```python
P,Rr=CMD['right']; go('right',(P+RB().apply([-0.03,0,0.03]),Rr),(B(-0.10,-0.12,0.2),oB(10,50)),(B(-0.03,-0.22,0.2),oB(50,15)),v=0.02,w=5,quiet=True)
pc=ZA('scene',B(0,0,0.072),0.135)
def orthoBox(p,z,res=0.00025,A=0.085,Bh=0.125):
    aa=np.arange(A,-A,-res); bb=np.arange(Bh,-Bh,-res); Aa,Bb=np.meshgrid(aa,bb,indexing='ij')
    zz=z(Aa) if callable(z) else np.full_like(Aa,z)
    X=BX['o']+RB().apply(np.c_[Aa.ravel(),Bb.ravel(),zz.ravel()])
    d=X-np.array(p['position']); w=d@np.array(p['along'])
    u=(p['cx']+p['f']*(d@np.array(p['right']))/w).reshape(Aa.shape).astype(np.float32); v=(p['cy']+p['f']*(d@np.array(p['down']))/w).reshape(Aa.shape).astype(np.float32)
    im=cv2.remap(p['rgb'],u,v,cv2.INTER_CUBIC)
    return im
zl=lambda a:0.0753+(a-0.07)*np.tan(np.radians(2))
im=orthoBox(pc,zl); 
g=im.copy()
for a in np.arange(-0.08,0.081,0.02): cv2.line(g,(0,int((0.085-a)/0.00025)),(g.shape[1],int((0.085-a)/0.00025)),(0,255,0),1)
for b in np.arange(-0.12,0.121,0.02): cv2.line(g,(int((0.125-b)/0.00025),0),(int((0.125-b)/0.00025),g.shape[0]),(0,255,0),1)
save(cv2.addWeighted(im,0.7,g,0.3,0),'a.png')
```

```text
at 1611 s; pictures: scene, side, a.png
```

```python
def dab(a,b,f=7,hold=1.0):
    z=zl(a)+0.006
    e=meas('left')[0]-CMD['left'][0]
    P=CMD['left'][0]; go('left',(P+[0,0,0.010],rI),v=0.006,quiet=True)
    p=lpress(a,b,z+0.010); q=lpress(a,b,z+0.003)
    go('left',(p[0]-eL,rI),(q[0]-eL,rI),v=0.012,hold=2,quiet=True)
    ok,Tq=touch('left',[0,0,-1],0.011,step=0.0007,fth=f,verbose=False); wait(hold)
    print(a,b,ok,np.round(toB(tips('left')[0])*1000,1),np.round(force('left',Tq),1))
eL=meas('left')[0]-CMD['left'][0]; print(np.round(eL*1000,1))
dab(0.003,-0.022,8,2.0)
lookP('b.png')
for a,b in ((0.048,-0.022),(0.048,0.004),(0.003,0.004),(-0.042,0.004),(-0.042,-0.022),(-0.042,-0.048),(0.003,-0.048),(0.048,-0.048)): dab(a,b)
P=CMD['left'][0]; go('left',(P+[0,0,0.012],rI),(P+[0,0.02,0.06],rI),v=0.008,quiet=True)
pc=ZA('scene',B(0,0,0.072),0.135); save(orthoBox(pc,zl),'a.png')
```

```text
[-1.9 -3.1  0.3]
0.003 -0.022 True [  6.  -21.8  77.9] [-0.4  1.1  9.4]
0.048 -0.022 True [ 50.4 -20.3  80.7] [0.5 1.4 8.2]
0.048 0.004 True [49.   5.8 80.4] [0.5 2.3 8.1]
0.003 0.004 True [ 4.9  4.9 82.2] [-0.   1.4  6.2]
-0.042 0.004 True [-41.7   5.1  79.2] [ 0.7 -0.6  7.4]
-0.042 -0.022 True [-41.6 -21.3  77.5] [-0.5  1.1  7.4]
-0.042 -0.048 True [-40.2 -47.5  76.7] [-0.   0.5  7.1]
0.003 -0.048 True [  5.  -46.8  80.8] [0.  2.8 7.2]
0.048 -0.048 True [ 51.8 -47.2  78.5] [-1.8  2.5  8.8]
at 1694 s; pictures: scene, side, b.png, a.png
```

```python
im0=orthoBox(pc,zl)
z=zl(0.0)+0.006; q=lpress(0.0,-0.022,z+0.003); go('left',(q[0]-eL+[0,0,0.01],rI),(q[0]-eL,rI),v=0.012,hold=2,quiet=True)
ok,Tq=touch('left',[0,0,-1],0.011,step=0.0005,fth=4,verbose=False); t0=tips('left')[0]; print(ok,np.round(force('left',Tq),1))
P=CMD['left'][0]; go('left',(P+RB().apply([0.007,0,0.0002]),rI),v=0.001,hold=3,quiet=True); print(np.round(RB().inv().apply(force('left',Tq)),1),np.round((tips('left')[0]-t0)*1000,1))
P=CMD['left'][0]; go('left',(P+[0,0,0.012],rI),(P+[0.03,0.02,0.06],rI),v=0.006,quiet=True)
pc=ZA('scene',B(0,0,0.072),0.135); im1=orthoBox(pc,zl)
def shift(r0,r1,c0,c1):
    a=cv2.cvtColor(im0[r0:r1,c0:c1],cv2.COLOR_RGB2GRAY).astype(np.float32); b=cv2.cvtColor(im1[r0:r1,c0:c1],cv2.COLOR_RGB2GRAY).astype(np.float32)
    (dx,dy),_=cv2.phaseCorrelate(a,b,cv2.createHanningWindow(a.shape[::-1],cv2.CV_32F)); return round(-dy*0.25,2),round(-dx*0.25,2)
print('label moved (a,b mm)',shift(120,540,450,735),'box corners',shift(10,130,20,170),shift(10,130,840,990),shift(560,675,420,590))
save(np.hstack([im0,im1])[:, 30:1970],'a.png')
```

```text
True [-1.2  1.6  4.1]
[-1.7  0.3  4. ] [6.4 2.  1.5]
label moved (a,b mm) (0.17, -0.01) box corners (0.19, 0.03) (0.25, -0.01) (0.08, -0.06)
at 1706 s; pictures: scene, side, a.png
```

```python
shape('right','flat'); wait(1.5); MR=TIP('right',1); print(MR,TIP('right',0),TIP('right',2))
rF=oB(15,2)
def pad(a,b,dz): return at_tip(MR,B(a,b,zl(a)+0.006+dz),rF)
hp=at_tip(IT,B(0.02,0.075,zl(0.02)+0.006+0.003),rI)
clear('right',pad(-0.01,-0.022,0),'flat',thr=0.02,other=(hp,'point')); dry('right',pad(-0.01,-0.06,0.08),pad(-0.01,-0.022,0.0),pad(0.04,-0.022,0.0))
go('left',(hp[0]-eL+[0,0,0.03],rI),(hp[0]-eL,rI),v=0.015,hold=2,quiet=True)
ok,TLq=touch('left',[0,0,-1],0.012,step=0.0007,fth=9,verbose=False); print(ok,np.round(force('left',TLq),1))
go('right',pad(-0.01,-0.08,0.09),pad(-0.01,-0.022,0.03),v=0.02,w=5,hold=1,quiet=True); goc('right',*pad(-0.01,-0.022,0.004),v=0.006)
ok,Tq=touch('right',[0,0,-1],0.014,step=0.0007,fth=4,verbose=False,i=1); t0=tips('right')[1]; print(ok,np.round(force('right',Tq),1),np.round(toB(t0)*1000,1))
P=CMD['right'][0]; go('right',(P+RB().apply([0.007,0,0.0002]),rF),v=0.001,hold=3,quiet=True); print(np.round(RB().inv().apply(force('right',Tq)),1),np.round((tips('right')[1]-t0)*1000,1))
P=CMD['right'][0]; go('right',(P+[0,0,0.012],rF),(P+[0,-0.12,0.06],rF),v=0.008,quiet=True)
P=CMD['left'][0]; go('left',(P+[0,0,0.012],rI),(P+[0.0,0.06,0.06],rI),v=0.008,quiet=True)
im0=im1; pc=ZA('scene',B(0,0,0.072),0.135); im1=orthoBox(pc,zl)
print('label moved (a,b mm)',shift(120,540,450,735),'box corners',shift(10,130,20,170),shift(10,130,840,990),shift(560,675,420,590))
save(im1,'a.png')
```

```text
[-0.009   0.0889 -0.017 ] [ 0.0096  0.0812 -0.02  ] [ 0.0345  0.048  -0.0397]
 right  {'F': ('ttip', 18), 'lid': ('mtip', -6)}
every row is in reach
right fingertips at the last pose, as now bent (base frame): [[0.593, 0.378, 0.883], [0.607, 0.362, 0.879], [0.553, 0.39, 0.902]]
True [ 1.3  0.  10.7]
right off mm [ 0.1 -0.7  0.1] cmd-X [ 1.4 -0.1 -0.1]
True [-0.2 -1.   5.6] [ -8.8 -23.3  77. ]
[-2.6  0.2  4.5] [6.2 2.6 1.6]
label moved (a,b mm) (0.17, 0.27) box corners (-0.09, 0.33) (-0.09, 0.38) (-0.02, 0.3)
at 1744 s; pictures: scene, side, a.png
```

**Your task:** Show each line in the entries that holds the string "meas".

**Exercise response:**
    e=meas('left')[0]-CMD['left'][0]
eL=meas('left')[0]-CMD['left'][0]; print(np.round(eL*1000,1))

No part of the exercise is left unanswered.